Bangladesh recebe primeiro combustível para reator nuclear

DHAKA, Bangladesh – Bangladesh recebeu na quinta-feira o primeiro carregamento de urânio da Rússia para abastecer a única usina nuclear do país, ainda em construção por Moscou. Uma vez concluída, espera-se que a central impulsione a rede nacional do Bangladesh e ajude a economia crescente do país do Sul da Ásia.

A central eléctrica de Rooppur produzirá 2.400 megawatts de electricidade – abastecendo cerca de 15 milhões de famílias – quando a instalação de unidades gémeas estiver totalmente operacional. A usina está sendo construída pela Rosatom, a empresa estatal de energia nuclear da Rússia. Moscovo financiou a construção com um empréstimo de 11,38 mil milhões de dólares, a ser pago ao longo de duas décadas, a partir de 2027.
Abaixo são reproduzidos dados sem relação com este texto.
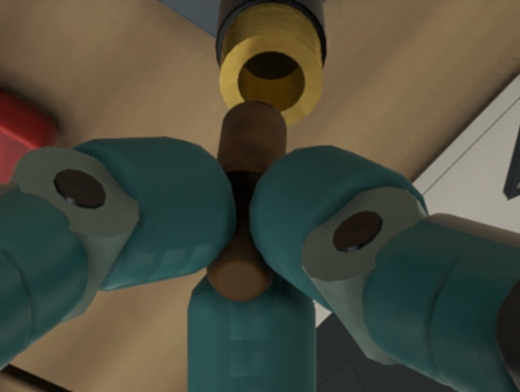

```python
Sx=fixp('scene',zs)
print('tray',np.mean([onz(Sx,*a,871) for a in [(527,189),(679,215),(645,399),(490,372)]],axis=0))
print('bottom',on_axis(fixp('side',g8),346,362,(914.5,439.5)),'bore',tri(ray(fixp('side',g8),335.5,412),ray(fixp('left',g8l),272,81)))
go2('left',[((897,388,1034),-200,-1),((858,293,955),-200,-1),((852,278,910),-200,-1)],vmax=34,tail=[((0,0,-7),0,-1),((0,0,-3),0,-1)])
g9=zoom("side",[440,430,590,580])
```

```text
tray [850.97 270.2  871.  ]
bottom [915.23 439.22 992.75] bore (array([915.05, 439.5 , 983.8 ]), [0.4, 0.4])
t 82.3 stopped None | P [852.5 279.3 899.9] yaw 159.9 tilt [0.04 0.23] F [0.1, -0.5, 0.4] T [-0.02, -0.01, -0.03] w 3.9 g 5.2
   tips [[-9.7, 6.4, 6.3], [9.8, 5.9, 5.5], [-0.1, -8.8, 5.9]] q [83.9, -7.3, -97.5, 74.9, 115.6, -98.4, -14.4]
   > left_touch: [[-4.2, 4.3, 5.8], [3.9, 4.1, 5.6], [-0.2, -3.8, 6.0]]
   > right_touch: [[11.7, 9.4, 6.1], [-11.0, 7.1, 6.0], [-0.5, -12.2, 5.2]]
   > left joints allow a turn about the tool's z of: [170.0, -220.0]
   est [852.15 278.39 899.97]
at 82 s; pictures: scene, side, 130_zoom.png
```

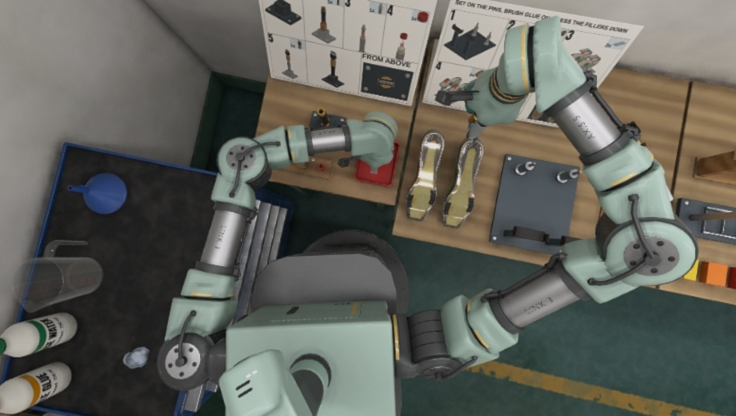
Assim que Rooppur iniciar a produção, Bangladesh se juntará a mais de 30 países que operam reatores nucleares.

O urânio, que chegou a Bangladesh no final do mês passado, foi entregue às autoridades numa cerimónia em Ishwardi, onde está localizada a central, no distrito de Pabna, no norte, na quinta-feira. A primeira-ministra de Bangladesh, Sheikh Hasina, e o presidente russo, Vladimir Putin, participaram da cerimônia – ambos por videoconferência.
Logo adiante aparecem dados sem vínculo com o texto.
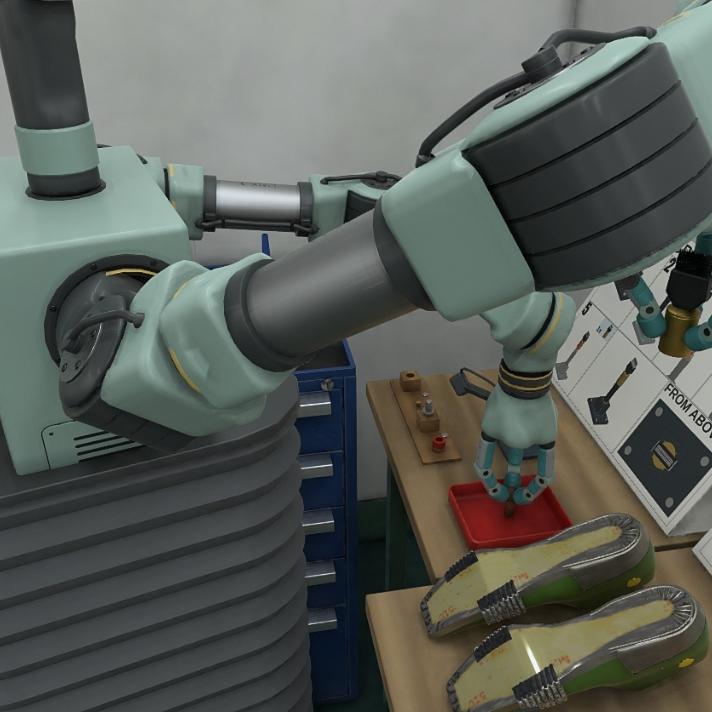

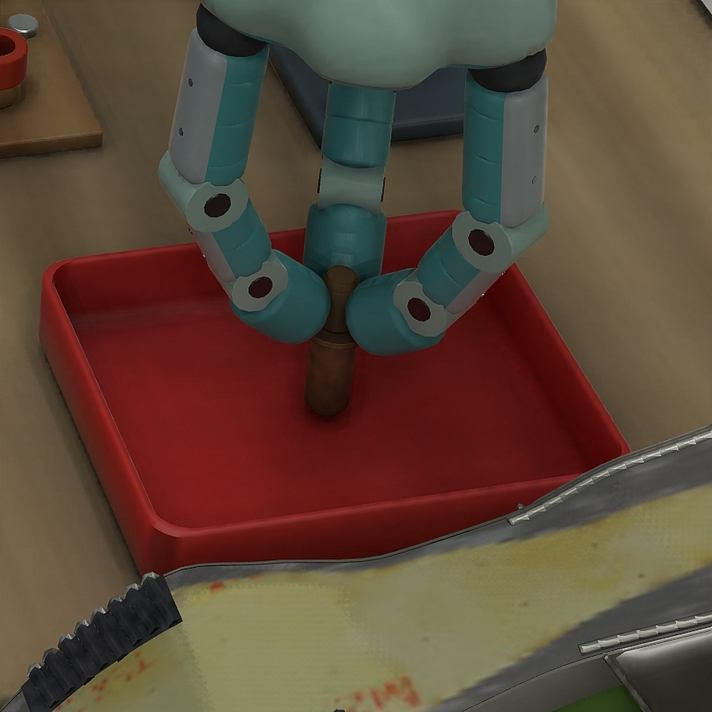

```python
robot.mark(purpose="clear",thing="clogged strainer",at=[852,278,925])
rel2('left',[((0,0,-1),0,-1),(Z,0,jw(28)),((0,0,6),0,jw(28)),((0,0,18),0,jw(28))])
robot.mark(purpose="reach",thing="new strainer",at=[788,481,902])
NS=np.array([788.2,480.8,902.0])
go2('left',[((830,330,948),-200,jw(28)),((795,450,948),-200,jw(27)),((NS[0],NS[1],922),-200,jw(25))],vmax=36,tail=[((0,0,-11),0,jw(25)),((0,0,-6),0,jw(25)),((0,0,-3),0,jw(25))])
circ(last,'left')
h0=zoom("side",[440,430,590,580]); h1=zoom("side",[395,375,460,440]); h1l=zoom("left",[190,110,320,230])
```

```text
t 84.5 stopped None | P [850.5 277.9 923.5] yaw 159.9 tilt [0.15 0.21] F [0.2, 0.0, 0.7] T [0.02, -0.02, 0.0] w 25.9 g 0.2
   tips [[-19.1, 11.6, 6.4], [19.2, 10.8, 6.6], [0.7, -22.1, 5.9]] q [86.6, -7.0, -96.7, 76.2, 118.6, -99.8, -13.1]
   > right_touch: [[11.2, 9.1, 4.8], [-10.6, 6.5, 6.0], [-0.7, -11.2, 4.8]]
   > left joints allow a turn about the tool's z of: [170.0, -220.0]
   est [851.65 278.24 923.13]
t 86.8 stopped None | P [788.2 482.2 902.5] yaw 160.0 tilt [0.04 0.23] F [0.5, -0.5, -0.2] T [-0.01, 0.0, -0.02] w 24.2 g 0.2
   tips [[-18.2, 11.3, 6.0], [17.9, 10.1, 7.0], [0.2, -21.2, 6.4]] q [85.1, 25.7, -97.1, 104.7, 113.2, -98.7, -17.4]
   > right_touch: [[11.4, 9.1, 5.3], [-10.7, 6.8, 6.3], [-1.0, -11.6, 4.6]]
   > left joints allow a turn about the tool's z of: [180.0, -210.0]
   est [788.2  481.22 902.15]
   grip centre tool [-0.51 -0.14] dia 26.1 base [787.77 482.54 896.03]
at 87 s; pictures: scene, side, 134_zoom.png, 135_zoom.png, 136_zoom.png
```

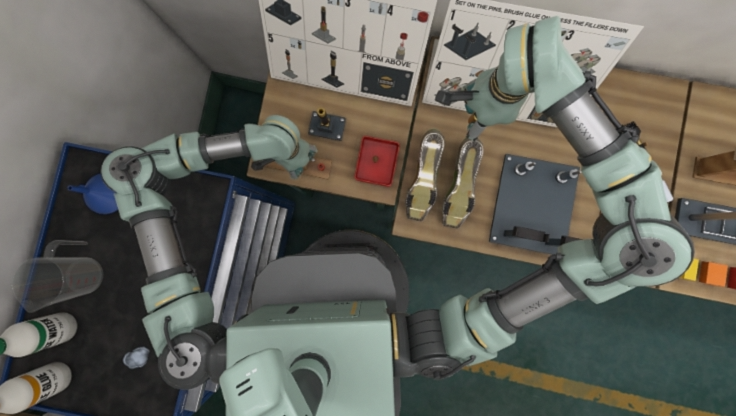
Putin disse que a usina cobrirá cerca de 10% do consumo de energia de Bangladesh quando for lançada. Ele disse que mais de 20 mil pessoas trabalharam em sua construção e que mais de 1 mil pessoas foram treinadas para operá-la.

Começa a 2ª liberação de água de Fukushima

TÓQUIO – A usina nuclear de Fukushima, no Japão, disse que começou a liberar um segundo lote de águas residuais radioativas tratadas no mar na quinta-feira, depois que a primeira rodada de descargas terminou sem problemas.

A operadora da usina Tokyo Electric Power Company Holdings disse que os trabalhadores ativaram bombas para diluir a água tratada com grandes quantidades de água do mar, enviando lentamente a mistura para o oceano através de um túnel submarino para uma liberação offshore.

As descargas de águas residuais, que deverão continuar durante décadas, têm sido fortemente contestadas por grupos de pescadores e países vizinhos, incluindo a Coreia do Sul, onde centenas de pessoas organizaram manifestações de protesto. A China proibiu todas as importações de frutos do mar japoneses, prejudicando gravemente os produtores e exportadores japoneses de frutos do mar.

A primeira liberação de águas residuais da usina começou em 24 de agosto e terminou em 11 de setembro. Durante essa liberação, a TEPCO disse que descarregou 7.800 toneladas de água tratada de 10 tanques. Na segunda descarga, a TEPCO planeja lançar mais 7.800 toneladas de água tratada no Oceano Pacífico ao longo de 17 dias.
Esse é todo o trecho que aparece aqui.